Second para: Again, we see VCAT applying limitations within the Charter (seemingly both Charter ss. 7(2) and 15(3)) to conduct, not laws. I continue to have misgivings about this. Isn’t the relevant issue whether (a) for the interpretation mandate, whether the Health Professionals Registration Act, to the extent that it’s definition of professional misconduct may infringe rights to expression or religion, is either a reasonable limit on those rights or can’t be interpreted to be consistently with the law’s purpose (Charter s. 32(1))?; and (b) for the conduct mandate, whether the Health Professionals Registration Act – or any other applicalbe legislation – makes it reasonable for VCAT or the Dental Practice Board to act incompatibly with Gardner’s rights (Charter s. 38(2))? VCAT’s approach seems to collapse these two stages into a generalised assertion that what the Dental Practice Board did was reasonable. This case shows how such collapsed analysis amounts to almost no analysis.

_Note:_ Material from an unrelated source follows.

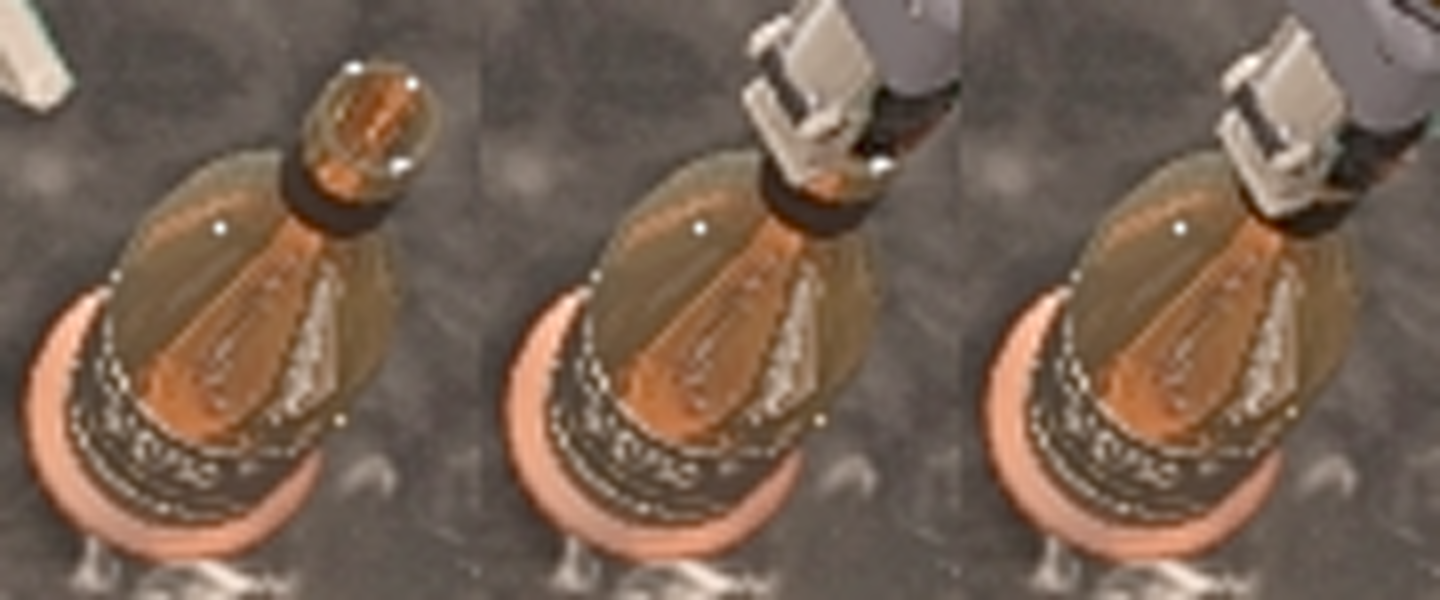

Third para: Perhaps things will become clearer when the conditions of counselling emerge. But Gardner’s objection is to the whole idea of being counselled for expressing his religious beliefs. Given that counselling is plausibly a form of discipline or restriction on Gardner, it seems like the argument could have been resolved now.

Now, of course, it’s hard to disagree with VCAT’s final conclusion: that Gardner’s reaction to the Board was professional misconduct. He was reprimanded, cautioned and fined. And I’m not planning to get him to do my fillings. But all this non-analysis of the Charter is starting to make my teeth ache.

One thought on “The right to religious dentistry

  1. Dr Gardner did not agree the complaint fairly expressed the circumstances of the day at the surgery.

    The Dental Practice Board required the counsellor to give counselling to ensure Dr Gardner “AVOID (any) DUAL RELATIONSHIPS”. However, the DPB Practice Guidelines permit such … and to cause Dr Gardner to avoid those permitted relationships was contrary to its own practice guidelines and his human rights – and it still is!